Human induced pluripotent stem cell derived cardiomyocytes (hiPSC-CMs) are widely used in studying basic mechanisms of cardiac arrhythmias that are caused by ion channelopathies. Unfortunately, the action potential profile of hiPSC-CMs-and consequently the profile of individual membrane currents active during that action potential-differs substantially from that of native human cardiomyocytes, largely due to almost negligible expression of the inward rectifier potassium current (IK1). In the present study, we attempted to "normalize" the action potential profile of our hiPSC-CMs by inserting a voltage dependent in silico IK1 into our hiPSC-CMs, using the dynamic clamp configuration of the patch clamp technique. Recordings were made from single hiPSC-CMs, using the perforated patch clamp technique at physiological temperature. We assessed three different models of IK1, with different degrees of inward rectification, and systematically varied the magnitude of the inserted IK1. Also, we modified the inserted IK1 in order to assess the effects of loss- and gain-of-function mutations in the KCNJ2 gene, which encodes the Kir2.1 protein that is primarily responsible for the IK1 channel in human ventricle. For our experiments, we selected spontaneously beating hiPSC-CMs, with negligible IK1 as demonstrated in separate voltage clamp experiments, which were paced at 1 Hz. Upon addition of in silico IK1 with a peak outward density of 4-6 pA/pF, these hiPSC-CMs showed a ventricular-like action potential morphology with a stable resting membrane potential near -80 mV and a maximum upstroke velocity >150 V/s (n = 9). Proarrhythmic action potential changes were observed upon injection of both loss-of-function and gain-of-function IK1, as associated with Andersen-Tawil syndrome type 1 and short QT syndrome type 3, respectively (n = 6). We conclude that injection of in silico IK1 makes the hiPSC-CM a more reliable model for investigating mechanisms underlying cardiac arrhythmias.

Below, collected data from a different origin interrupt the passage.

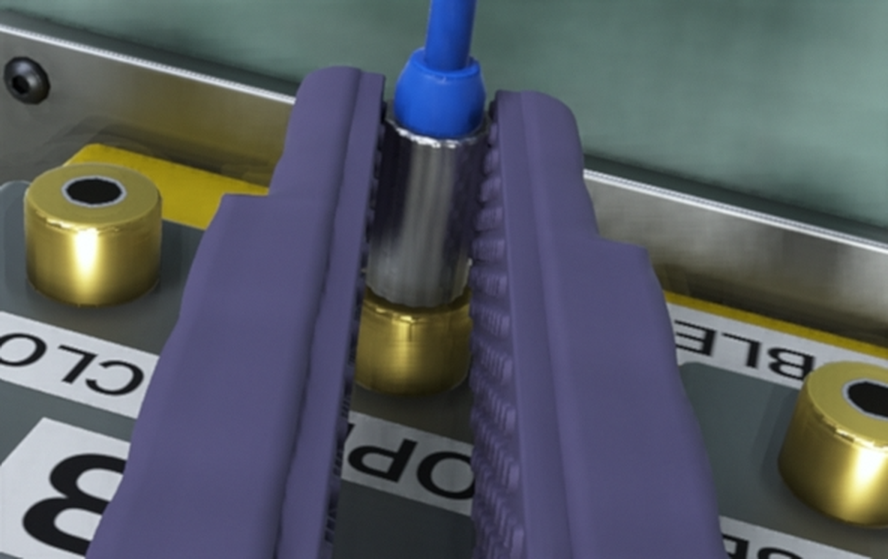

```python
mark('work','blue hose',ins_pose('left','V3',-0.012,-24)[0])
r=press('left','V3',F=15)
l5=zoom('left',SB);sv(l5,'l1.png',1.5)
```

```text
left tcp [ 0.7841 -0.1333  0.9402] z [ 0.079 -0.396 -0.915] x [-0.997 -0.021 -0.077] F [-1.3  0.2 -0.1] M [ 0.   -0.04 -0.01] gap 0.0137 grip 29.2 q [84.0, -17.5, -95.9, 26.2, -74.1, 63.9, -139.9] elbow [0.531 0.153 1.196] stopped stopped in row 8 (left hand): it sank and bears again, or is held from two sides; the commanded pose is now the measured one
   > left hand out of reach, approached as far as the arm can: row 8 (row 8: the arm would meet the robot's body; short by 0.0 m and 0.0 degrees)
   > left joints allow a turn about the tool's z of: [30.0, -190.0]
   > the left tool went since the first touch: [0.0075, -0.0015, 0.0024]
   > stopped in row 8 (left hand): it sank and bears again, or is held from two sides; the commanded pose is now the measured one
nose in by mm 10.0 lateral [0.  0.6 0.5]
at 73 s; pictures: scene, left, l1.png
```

Keywords: Andersen–Tawil syndrome; KCNJ2 gene; Kir2.1 protein; action potentials; cardiac ion channelopathies; inward rectifier potassium channel; patch clamp; short QT syndrome 3.

Figure 1

Diagram of the experimental setup. The membrane potential (V_m) of a single human induced pluripotent stem cell derived cardiomyocyte (hiPSC-CM) is recorded using the perforated patch clamp technique in current clamp mode. The injected current (I_in) is the sum of a stimulus current (I_stim) and a virtual inward rectifier potassium current (I_K1), which is computed in real time, based on the recorded value of V_m (dynamic clamp). The stimulus protocol is run on an Apple Macintosh G4 computer (left), whereas a Real-Time Linux (RT-Linux) based PC is used for the continuous computation of I_K1 (right). Sample rates are 4 and 25 kHz, respectively (Δt₁ = 0.25 ms and Δt₂ = 40 μs).

Figure 2

Current-voltage relationship of inward rectifier potassium current (I_K1) added to human induced pluripotent stem cell derived cardiomyocytes (hiPSC-CMs) through dynamic clamp. (A) I_K1 based on data from Kir2.1 channels expressed in HEK-293 cells by Dhamoon et al. (2004) (“Kir2.1,” blue line), I_K1 from the human ventricular cell model by ten Tusscher et al. (2004) (“TNNP,” red line), and the synthetic I_K1 used by Bett et al. (2013) (“Bett,” green line). Peak outward amplitude scaled to 1 pA/pF. (B) Current-voltage relationships for loss-of-function and gain-of-function mutations in Kir2.1, encoded by the KCNJ2 gene. The orange line (“gain-of-function”) represents the heterozygous E299V mutation in KCNJ2 studied by Deo et al. (2013), whereas the magenta line (“loss-of-function”) represents a dominant-negative mutation resulting in a decrease in amplitude to 10% of the wild-type Kir2.1 current of panel (A) (blue line). Note difference in ordinate scale between panels (A) and (B).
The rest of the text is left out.